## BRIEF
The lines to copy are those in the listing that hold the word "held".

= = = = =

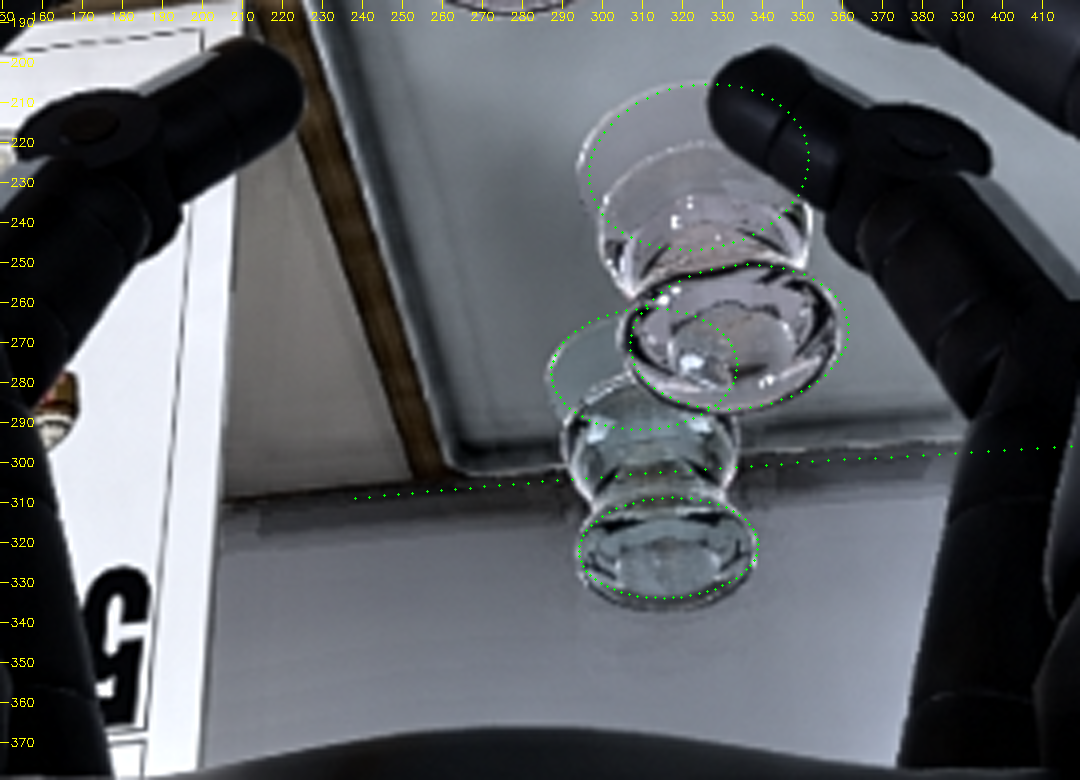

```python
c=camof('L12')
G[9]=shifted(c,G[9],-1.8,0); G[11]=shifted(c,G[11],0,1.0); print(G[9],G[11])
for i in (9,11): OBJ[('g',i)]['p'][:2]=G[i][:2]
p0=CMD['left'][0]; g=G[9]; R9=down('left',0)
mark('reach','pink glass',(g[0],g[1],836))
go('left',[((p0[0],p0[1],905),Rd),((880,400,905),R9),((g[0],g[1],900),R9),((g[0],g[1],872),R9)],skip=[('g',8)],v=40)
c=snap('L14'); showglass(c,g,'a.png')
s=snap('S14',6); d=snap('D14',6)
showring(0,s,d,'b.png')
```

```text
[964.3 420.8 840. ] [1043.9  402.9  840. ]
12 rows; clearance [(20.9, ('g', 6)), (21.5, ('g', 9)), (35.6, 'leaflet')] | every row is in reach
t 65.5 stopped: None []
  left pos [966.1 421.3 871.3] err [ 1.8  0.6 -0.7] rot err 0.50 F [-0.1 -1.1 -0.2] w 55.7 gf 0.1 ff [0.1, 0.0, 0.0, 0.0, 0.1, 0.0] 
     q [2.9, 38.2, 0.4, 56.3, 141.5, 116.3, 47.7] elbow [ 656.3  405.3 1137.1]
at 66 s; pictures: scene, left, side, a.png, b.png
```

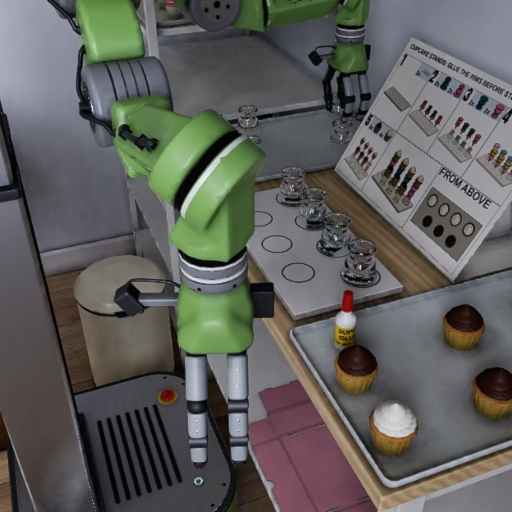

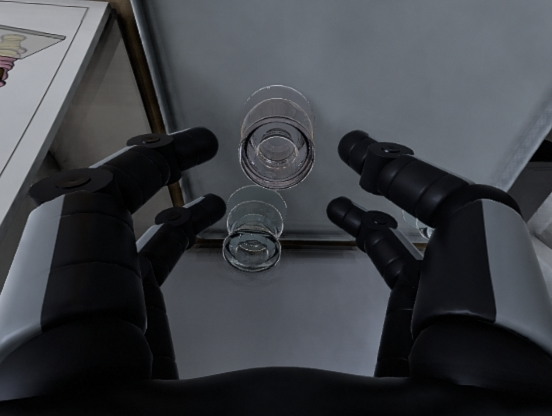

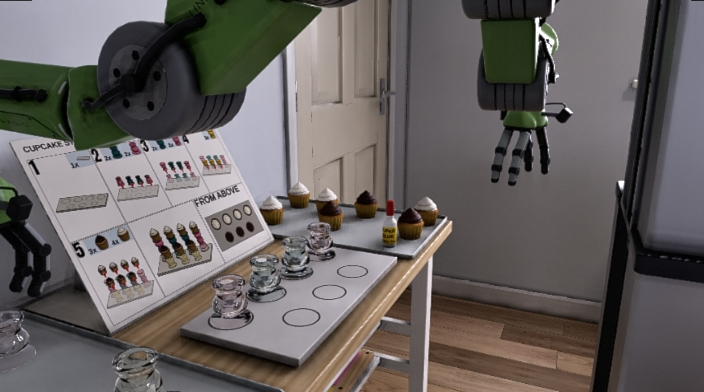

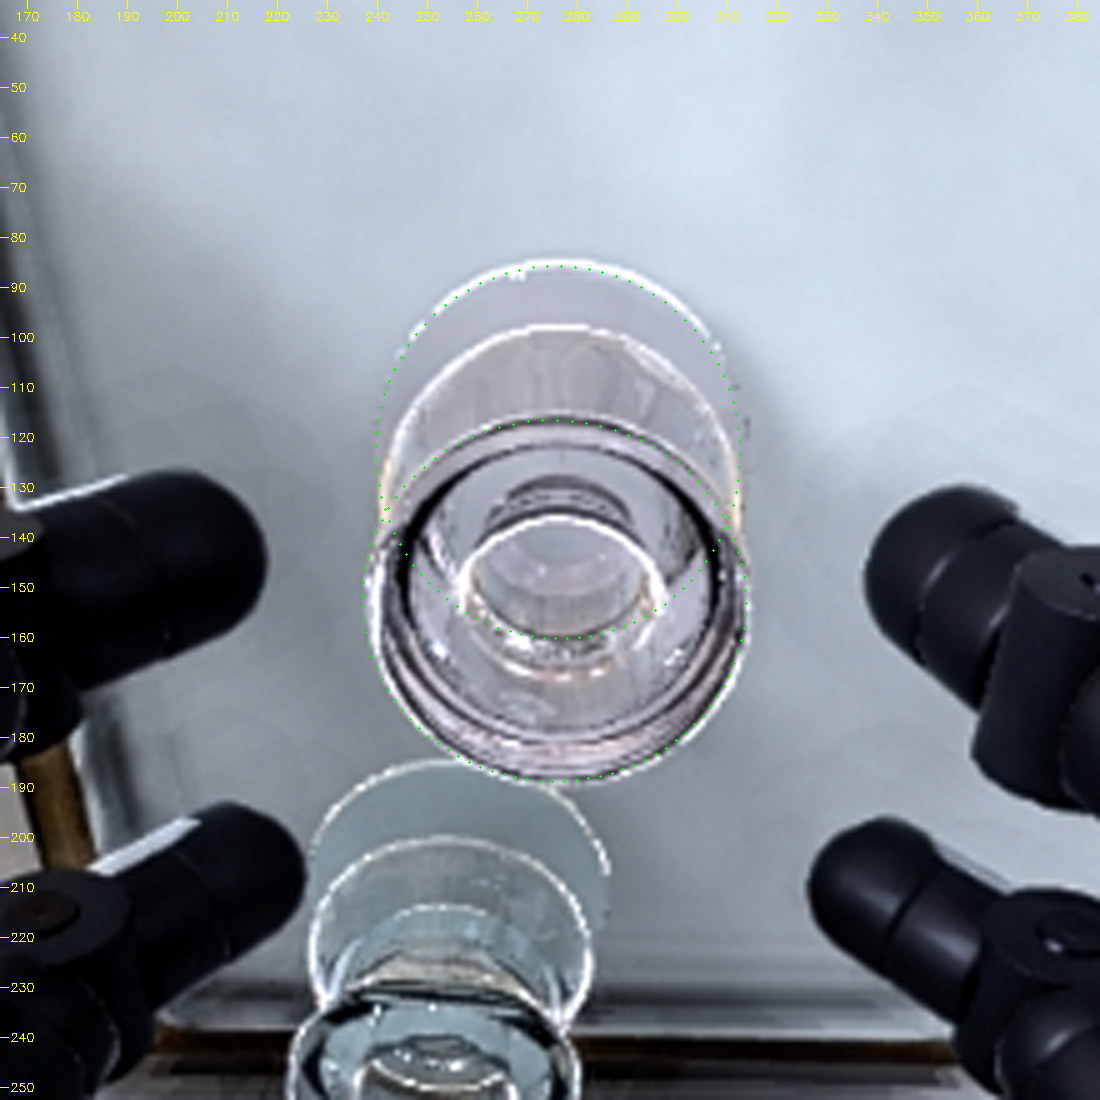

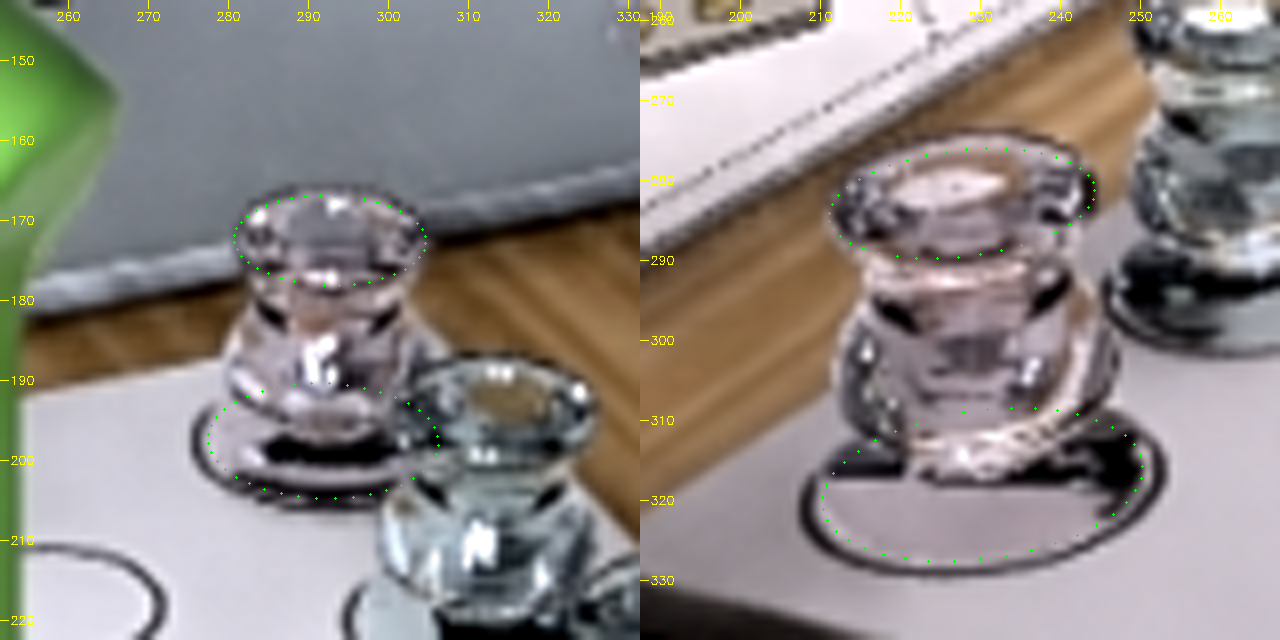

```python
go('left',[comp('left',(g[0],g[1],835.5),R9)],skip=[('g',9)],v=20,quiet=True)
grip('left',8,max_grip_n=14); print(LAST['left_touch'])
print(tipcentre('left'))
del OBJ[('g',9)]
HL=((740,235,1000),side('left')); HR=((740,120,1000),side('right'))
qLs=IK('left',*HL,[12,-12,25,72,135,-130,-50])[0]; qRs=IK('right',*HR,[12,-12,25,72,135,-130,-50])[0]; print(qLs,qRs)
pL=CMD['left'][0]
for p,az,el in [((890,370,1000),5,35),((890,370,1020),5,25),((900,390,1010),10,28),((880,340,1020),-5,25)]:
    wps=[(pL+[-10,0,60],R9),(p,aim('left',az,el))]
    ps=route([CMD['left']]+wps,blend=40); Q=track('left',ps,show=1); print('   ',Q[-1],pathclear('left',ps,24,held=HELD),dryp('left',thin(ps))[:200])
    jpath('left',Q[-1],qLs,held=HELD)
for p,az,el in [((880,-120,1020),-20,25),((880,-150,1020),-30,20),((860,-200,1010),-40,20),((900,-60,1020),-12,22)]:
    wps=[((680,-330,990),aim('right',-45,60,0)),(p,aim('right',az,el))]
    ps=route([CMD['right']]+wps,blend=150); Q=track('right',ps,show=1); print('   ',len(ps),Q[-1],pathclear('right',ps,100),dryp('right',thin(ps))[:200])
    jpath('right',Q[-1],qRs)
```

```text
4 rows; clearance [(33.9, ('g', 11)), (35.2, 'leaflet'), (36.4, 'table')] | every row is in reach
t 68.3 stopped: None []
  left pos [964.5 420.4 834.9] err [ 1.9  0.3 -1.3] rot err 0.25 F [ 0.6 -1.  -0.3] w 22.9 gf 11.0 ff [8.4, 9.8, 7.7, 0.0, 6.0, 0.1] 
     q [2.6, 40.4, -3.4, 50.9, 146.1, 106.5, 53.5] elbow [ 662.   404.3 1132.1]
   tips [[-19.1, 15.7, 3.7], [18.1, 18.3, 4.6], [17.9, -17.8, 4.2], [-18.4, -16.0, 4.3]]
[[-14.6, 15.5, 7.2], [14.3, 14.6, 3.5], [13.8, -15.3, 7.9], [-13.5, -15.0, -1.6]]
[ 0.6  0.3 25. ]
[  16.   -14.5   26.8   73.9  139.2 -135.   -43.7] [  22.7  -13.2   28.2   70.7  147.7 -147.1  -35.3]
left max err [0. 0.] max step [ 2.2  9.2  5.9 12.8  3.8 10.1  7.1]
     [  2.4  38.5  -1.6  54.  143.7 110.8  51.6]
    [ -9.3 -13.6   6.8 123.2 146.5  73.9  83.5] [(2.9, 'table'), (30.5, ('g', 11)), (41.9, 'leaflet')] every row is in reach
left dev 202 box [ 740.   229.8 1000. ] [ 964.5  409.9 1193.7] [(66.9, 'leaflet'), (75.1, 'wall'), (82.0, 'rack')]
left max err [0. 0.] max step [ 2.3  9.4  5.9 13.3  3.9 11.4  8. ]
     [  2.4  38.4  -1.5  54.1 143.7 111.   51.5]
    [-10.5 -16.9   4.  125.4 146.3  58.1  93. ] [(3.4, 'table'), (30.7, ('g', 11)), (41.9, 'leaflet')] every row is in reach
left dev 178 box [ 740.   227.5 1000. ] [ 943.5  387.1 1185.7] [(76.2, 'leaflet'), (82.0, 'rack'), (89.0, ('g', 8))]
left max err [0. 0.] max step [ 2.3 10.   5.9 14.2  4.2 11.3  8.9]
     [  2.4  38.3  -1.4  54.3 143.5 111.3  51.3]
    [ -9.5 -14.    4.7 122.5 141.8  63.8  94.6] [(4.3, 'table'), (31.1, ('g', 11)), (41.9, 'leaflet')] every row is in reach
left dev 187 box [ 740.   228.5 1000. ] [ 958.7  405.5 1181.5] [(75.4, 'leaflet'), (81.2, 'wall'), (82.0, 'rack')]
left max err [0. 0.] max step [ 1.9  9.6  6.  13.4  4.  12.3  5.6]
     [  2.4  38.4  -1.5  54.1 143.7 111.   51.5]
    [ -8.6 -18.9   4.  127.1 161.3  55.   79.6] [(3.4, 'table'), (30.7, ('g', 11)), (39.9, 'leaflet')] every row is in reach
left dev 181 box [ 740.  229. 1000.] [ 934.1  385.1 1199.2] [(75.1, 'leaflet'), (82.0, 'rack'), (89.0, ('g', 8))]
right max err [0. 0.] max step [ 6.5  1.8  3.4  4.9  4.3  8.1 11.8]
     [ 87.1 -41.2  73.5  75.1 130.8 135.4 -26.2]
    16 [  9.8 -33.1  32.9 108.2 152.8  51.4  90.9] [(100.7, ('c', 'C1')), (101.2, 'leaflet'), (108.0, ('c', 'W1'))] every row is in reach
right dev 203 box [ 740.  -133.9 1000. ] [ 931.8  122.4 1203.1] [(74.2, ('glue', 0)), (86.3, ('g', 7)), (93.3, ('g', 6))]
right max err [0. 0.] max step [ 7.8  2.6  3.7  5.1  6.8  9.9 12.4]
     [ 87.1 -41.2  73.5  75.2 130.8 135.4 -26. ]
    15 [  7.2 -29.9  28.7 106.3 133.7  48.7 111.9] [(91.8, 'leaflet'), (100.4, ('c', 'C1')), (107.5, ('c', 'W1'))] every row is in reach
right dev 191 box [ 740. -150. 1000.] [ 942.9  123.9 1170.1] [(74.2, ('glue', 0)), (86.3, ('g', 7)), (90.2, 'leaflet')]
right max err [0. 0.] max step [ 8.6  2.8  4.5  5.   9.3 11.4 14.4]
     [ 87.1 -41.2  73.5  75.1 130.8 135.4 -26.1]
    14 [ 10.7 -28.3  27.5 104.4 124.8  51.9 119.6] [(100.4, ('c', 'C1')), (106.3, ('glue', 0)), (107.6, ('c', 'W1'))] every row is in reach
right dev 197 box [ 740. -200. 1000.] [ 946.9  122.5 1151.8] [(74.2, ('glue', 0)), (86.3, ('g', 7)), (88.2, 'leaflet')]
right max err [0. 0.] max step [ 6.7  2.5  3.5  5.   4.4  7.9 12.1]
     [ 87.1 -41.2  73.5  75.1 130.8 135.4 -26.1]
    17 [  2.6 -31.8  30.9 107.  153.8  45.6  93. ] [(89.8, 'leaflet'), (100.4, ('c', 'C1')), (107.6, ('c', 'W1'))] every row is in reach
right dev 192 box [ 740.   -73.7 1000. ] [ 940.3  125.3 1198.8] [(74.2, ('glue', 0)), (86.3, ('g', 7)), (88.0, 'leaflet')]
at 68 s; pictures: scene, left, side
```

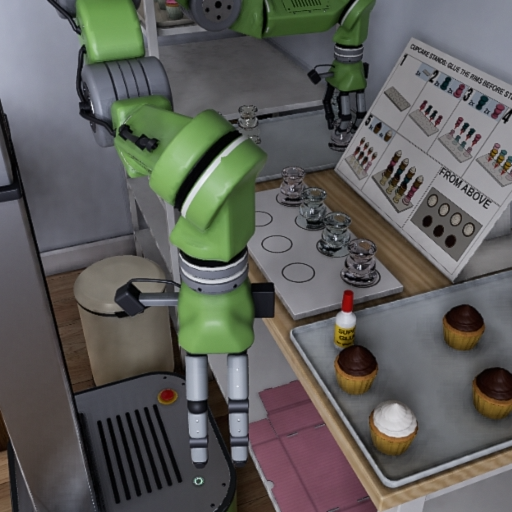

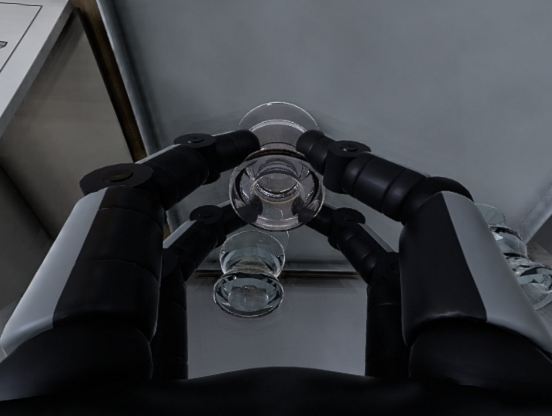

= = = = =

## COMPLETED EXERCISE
    ps=route([CMD['left']]+wps,blend=40); Q=track('left',ps,show=1); print('   ',Q[-1],pathclear('left',ps,24,held=HELD),dryp('left',thin(ps))[:200])
    jpath('left',Q[-1],qLs,held=HELD)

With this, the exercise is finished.